Lucy almost celebrated until she felt the change in the atmosphere. Or, more accurately, the lack of presence. She turned to where she had thrown Fassbinder, just to find that he was gone. "Did anyone see where their commander went?" she asked.
"I thought I saw him run toward the interior of the hospital." The reply was from one of the orderlies in the room. "But I can't be sure."
Lucy frowned and tried to focus on her senses, on her energy, to feel his presence. Given the malevolent nature of it, it would stick out like a sore thumb.
"I think he's this way," she said to the others. "This way."
"T'Sani, Niata, with us, the rest of you, stay and help with wounded." Fallina hefted her shotgun and followed Lucy into the hospital.
Fassbinder felt shame and rage burn inside of him as he ran further into the hospital. Months of training, of pushing his limits, all of his work… and he was still weak compared to Lucero. He would be the laughing stock of the SS for this defeat.
Perhaps not all is in vain, he thought. Perhaps I can hold out until our main force arrives. He knew that was a long shot at best, but he would not give up. Not on this. He was so close to getting what he needed. His plan was all laid out. And he would find his destiny with it
Fassbinder was so busy he didn't see the closet door nearby slide open. As he walked past it his senses came alive with warning. Curious and concerned, he turned toward the door with a hand going to his pistol.
That was when the force hit him, full strength, and sent him into unconsciousness.
The sense of malevolence went away. Lucy stopped where she was and looked around. "Oh come on," she muttered before concentrating. He had to be out there.
But try as she might, Lucy felt nothing.
"Dammit," she grumbled.
"What is it?" Fallina and her team approached.
"I lost him. It's… where could he have gone?" Lucy began looking around again. "We'll need to put up a watch. He's too dangerous to be ignored."

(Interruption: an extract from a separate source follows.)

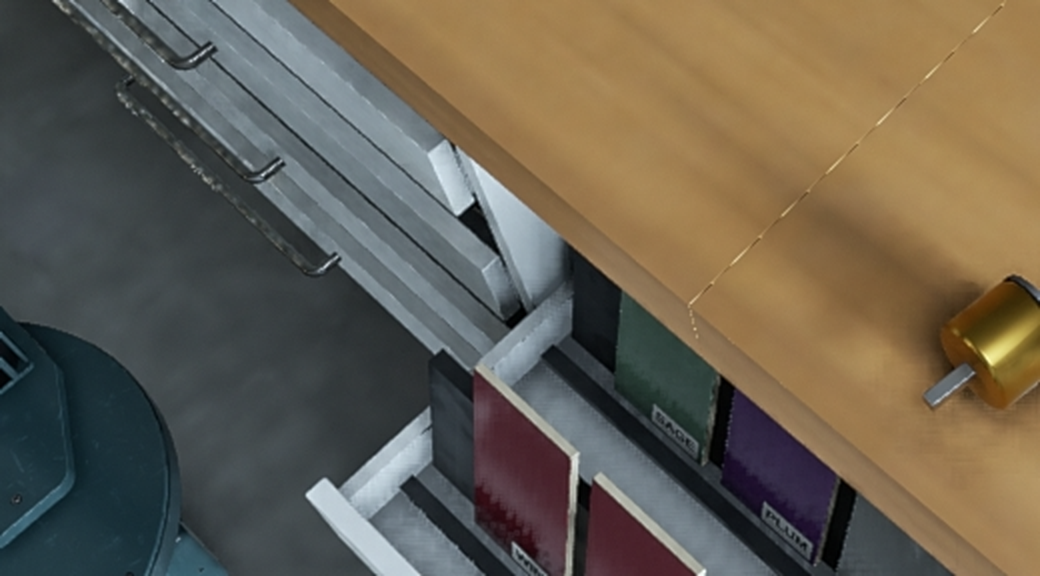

"I'll get in contact with Security," said Fallina. "But if you ask me, I think he took off to the nearest exit. He knows he's a dead man if we find him."
"True." But something about that didn't sit right. Lucy had a feeling that Fassbinder, whatever had happened, was somewhere else, or had some other plan.
And she already knew this would not be the last they'd seen of the SS man, whatever happened.